The year of Mansur's birth is unknown. His name was suffixed in some early miniatures as Naqqash, which can refer to an artist, painter, or carver, indicating that he came from a family that was in an artistic profession. A single miniature showing 'Babur meeting his sister' (folio 8, National Museum) is attributed to Mansur but he otherwise finds no mention in Babur's memoirs (Baburnama).
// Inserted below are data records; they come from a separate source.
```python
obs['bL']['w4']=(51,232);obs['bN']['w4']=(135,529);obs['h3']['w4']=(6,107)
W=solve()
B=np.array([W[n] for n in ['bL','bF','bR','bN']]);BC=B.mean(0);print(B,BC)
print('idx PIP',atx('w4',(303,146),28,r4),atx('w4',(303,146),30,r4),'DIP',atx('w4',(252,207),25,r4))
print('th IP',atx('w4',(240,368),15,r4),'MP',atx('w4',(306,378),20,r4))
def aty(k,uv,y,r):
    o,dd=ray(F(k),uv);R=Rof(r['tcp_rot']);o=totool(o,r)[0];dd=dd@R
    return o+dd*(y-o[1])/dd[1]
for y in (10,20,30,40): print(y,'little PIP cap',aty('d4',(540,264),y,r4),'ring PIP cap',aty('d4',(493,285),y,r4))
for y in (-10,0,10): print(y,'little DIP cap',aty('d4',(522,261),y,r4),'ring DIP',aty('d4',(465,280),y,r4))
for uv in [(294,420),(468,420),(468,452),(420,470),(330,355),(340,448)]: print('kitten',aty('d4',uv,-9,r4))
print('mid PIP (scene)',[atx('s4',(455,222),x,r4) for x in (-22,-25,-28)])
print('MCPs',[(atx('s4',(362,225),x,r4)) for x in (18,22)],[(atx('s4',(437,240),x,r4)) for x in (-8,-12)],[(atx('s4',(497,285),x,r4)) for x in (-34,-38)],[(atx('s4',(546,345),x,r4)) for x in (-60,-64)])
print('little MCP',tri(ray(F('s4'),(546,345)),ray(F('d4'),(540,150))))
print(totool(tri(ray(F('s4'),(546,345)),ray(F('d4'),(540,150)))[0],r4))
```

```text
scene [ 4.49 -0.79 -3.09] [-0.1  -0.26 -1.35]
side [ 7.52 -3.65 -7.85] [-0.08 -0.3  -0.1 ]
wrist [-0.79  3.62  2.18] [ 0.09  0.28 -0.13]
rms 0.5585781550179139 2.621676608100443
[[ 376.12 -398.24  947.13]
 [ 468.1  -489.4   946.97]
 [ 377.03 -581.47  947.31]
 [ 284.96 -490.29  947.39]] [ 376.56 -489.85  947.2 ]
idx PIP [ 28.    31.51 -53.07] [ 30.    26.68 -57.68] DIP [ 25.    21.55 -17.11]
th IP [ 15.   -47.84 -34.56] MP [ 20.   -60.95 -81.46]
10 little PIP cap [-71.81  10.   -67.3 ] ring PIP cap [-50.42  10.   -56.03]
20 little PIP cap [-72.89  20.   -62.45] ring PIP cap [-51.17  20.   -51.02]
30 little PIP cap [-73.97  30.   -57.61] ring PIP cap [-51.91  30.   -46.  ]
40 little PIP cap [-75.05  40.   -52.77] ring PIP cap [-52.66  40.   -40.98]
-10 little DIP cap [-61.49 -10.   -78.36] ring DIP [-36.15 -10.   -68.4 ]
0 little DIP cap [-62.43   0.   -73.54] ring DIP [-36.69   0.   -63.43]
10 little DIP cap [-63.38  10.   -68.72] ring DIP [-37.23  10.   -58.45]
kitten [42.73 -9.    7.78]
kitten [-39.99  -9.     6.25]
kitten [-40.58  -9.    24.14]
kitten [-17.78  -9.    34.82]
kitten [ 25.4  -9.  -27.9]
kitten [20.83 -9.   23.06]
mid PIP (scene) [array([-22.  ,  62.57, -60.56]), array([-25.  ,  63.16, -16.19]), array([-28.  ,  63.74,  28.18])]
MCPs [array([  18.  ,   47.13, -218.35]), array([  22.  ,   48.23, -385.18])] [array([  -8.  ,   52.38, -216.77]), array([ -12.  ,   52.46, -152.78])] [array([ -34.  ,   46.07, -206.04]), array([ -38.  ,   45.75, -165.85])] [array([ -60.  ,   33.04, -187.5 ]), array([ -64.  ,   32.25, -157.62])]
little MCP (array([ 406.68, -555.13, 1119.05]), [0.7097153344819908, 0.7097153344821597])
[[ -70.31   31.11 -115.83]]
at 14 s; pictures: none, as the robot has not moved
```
He was associated with other artists of the period including Basawan, Miskina and Nanha. During Akbar's reign he appears to have been involved only as a colourist in the plates for the Book of Akbar (Akbarnama) and his name is not mentioned by Abu'l-Fazl among the list of artists. Akbar followed the principle that all artwork should include the name of the artist on the margin. The British Museum's copy of the Akbarnama (1604) includes some folios (35,110a,110b and 112a) where his name is prefixed with "ustad" (=master), indicating his rise to excellence.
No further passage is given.